The surface transportation reauthorization bill expected to be formally unveiled next week by the Senate Committee on Environment and Public Works would appropriate $287 billion for highway infrastructure over the next five years – a 28 percent increase over current spending levels – with nearly 90 percent or $259 billion distributed to states via the traditional formula-funding process.
Details obtained by Politico Magazine indicate the bill would also address climate change both by authorizing new “formula-based and discretionary grant programs to begin to reduce transportation-related emissions” and establishing a program “to support projects that will improve the resiliency of roads and bridges to natural disasters and extreme weather events.”
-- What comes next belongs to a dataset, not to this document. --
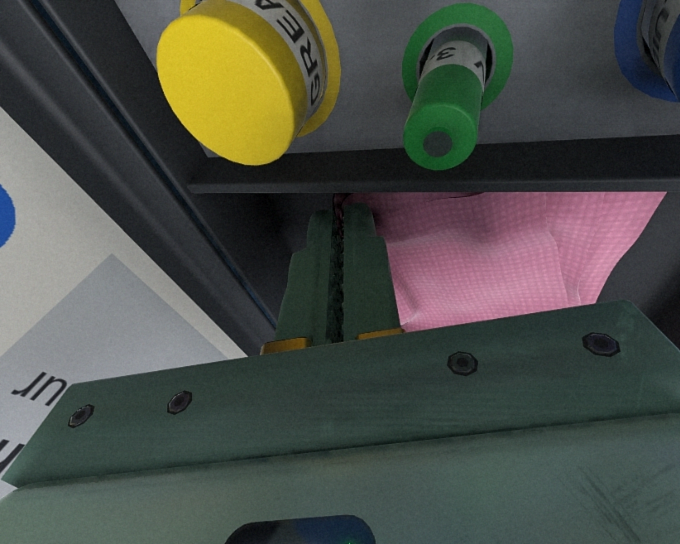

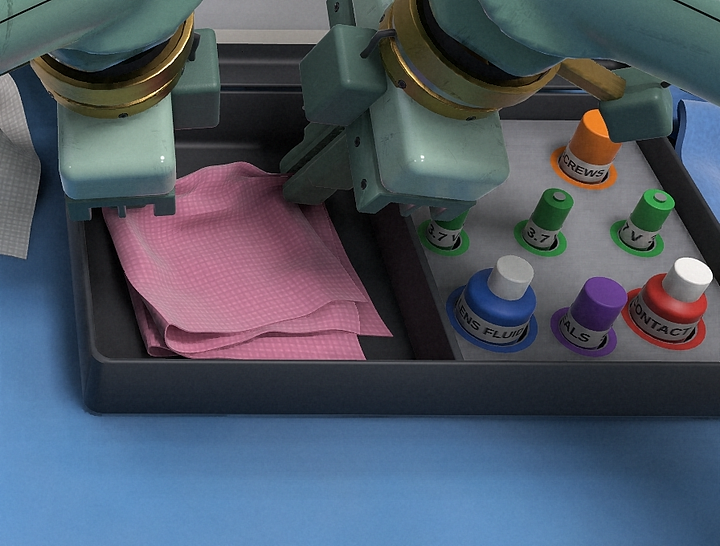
The bill would also codify tenets of the “One Federal Decision” project-streamlining policy, which seeks to eliminate duplication in federal permitting processes and sets a goal of two-years for completing all environmental reviews and authorization decisions for major infrastructure projects
Those tenets align with public remarks made by Sen. John Barrasso, R-Wyo., the committee’s chairman, during a July 10 hearing regarding the reauthorization of the 2015 Fixing America’s Surface Transportation or FAST Act.
“We … are working to pass a five-year highway infrastructure bill to fix our roads, our bridges, and our highways,” Sen. Barrasso said at that hearing.
“That means maintaining each state’s share of highway formula funding [as] formula funding gives each state the flexibility they need to address their specific surface transportation needs,” he added. “Maintaining the federal highway program’s current approach of distributing over 90 percent of the funds to the states by formula is the key to this. It is a proven approach that works for everyone and should be continued.”
Carlos Braceras, executive director of the Utah Department of Transportation and 2018-2019 president for the American Association of State Highway and Transportation Officials, also emphasized the importance of making formula-funding – what he described as the “heart and soul” of the Federal-aid highway program – the primary avenue for supporting transportation investments across the country.
“The formula-based program framework built the Interstate Highway System and the National Highway System, the backbone of our national network of roads and bridges that drives our national economy,” Braceras said.
“This remains the optimal approach to underpin the next surface transportation legislation that will serve all corners of our country by improving mobility and quality of life in urban, suburban, and rural areas,” he added. “If we can have long-term predictability, we also get the best value for our investments in transportation projects.”
Those points, among others, are also reiterated in a 32-page report recently released by the American Road & Transportation Builders Association.
“Federal resources consistently support more than half of all annual state highway and bridge capital expenditures,” ARTBA’s report noted. “A dependable and robust [transportation] revenue foundation must be established to support needed improvements to aging and neglected infrastructure facilities … resources complemented and optimized by building on several recent federal policy reforms to advance new regulatory efficiencies, outcome-focused policy structures, and enhanced safety and accountability metrics.”
Recommendations made in ARTBA’s report include:
- Beef up transportation funding via user-fee-based revenues. Options include an increase in the federal motor fuels tax, a one-time federal excise tax on electric vehicle batteries, and a user fee capturing value from freight movement.
- Provide flexibility for states to make key project-level decisions.
- Reform and improve the Transportation Infrastructure & Finance Improvement Act or TIFIA program, lift the cap on Private Activity Bonds for highway projects, and eliminate the federal ban on tolling interstate highways.